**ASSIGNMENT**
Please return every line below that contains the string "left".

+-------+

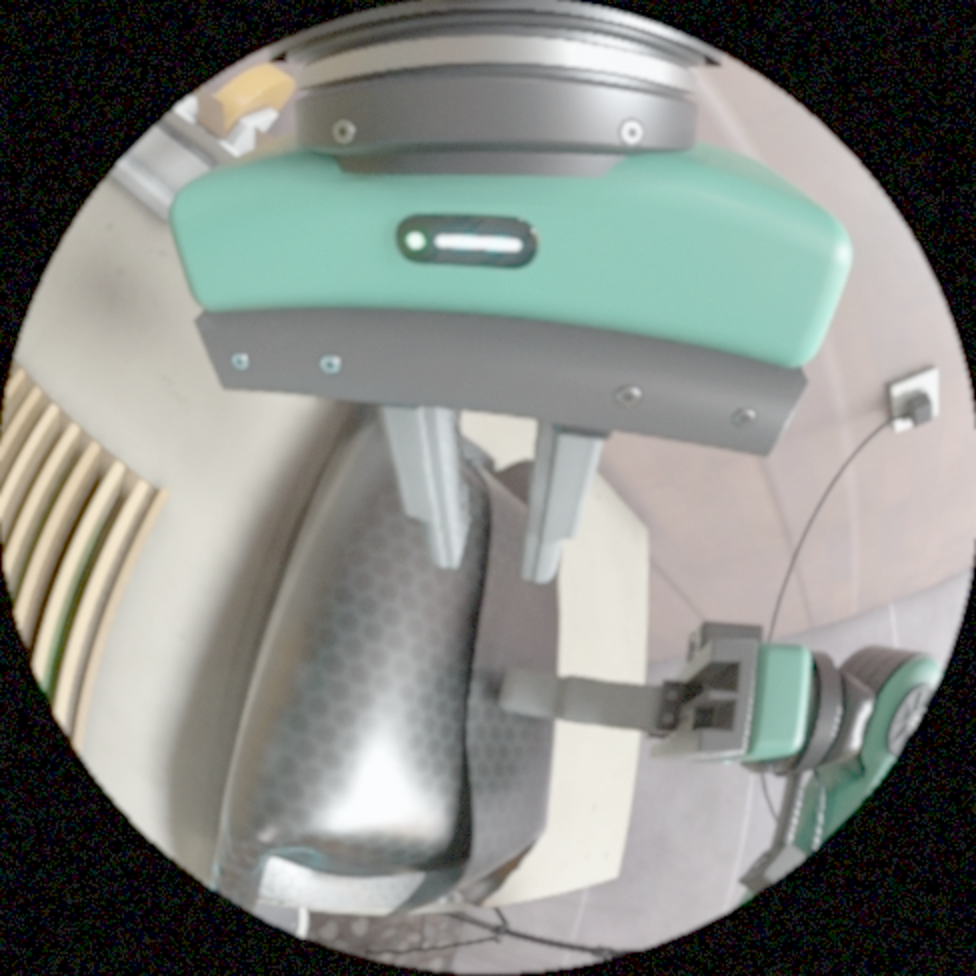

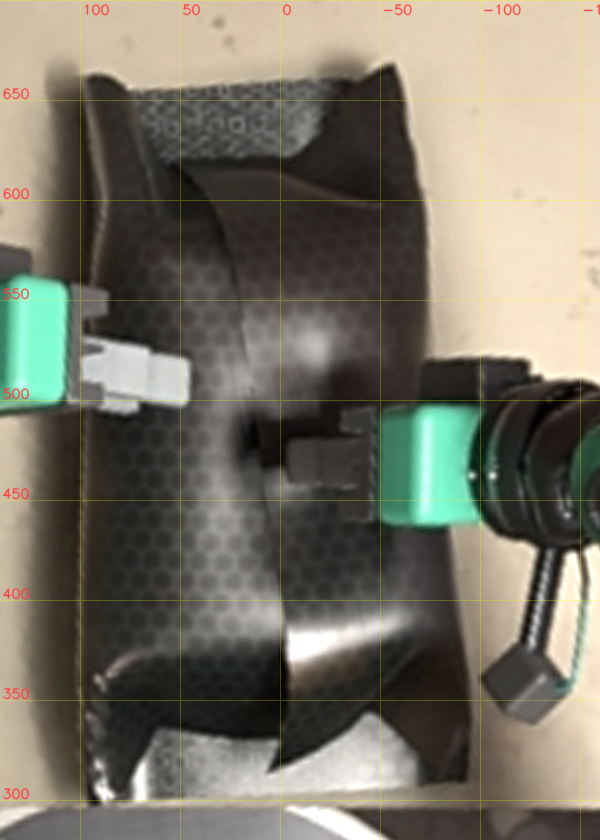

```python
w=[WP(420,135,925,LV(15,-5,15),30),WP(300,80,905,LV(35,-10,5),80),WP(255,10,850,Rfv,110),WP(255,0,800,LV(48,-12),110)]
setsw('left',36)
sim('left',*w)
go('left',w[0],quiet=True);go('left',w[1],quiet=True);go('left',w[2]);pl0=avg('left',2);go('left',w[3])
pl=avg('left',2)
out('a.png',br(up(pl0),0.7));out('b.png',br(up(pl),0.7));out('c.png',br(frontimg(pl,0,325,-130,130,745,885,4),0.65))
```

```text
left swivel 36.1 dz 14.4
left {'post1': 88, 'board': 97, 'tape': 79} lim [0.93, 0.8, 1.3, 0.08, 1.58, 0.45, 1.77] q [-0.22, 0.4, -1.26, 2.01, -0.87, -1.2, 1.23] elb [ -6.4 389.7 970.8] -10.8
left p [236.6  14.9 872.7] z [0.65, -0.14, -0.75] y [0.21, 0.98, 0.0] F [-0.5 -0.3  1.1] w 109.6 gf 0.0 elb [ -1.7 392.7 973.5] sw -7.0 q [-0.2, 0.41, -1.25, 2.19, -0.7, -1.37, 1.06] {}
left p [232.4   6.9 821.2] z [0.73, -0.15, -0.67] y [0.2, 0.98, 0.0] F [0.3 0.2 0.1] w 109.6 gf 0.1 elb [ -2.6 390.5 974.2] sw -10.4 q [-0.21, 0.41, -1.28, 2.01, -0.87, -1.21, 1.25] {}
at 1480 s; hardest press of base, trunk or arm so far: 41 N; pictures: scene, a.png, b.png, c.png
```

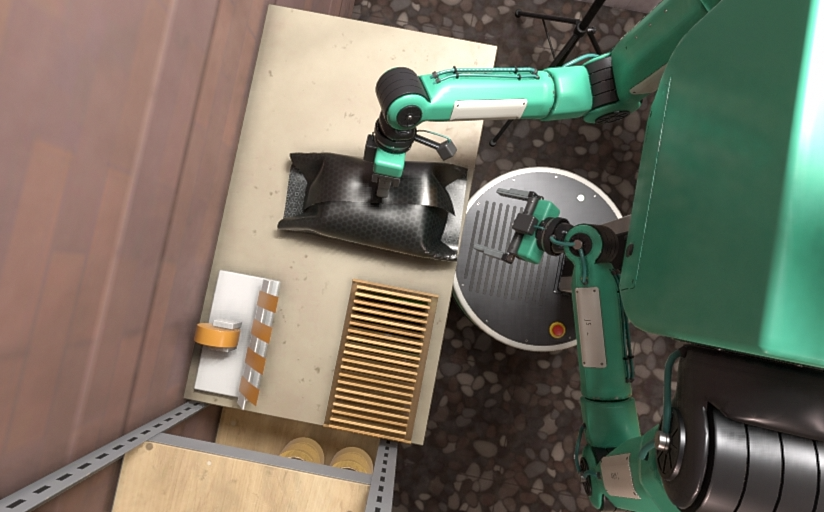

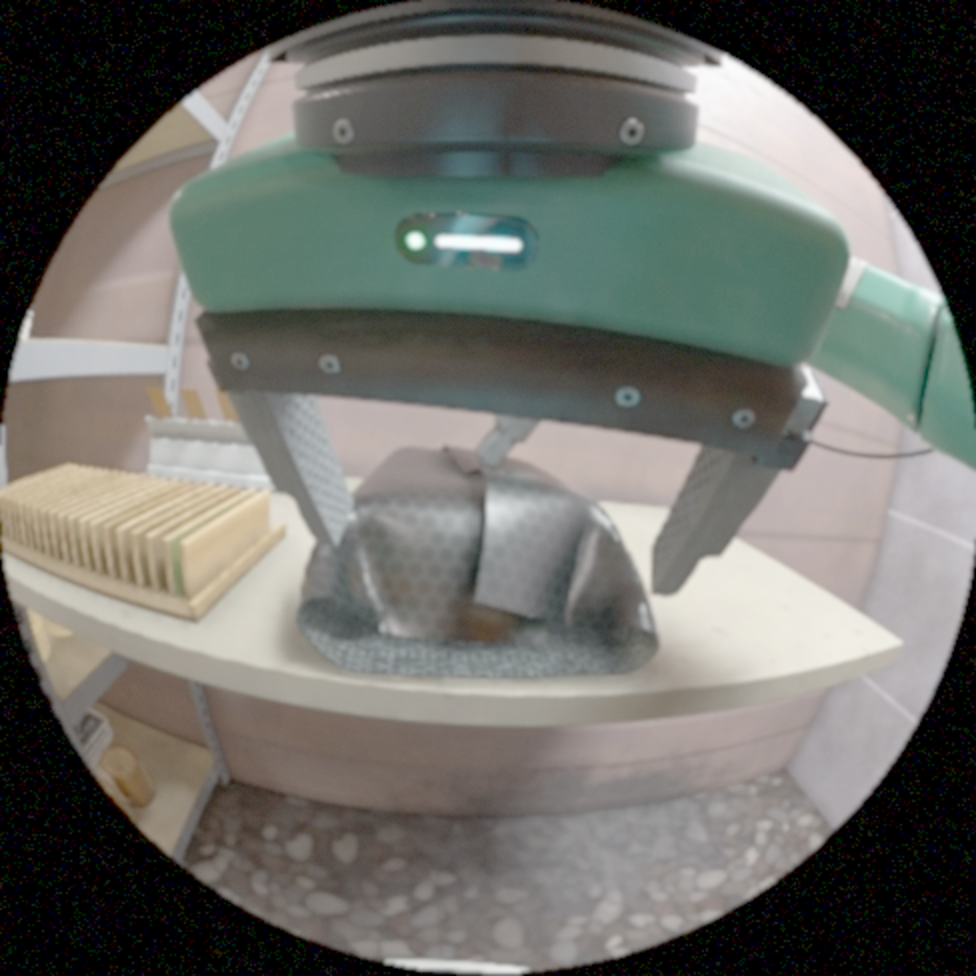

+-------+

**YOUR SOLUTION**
setsw('left',36)
sim('left',*w)
go('left',w[0],quiet=True);go('left',w[1],quiet=True);go('left',w[2]);pl0=avg('left',2);go('left',w[3])
pl=avg('left',2)
left swivel 36.1 dz 14.4
left {'post1': 88, 'board': 97, 'tape': 79} lim [0.93, 0.8, 1.3, 0.08, 1.58, 0.45, 1.77] q [-0.22, 0.4, -1.26, 2.01, -0.87, -1.2, 1.23] elb [ -6.4 389.7 970.8] -10.8
left p [236.6  14.9 872.7] z [0.65, -0.14, -0.75] y [0.21, 0.98, 0.0] F [-0.5 -0.3  1.1] w 109.6 gf 0.0 elb [ -1.7 392.7 973.5] sw -7.0 q [-0.2, 0.41, -1.25, 2.19, -0.7, -1.37, 1.06] {}
left p [232.4   6.9 821.2] z [0.73, -0.15, -0.67] y [0.2, 0.98, 0.0] F [0.3 0.2 0.1] w 109.6 gf 0.1 elb [ -2.6 390.5 974.2] sw -10.4 q [-0.21, 0.41, -1.28, 2.01, -0.87, -1.21, 1.25] {}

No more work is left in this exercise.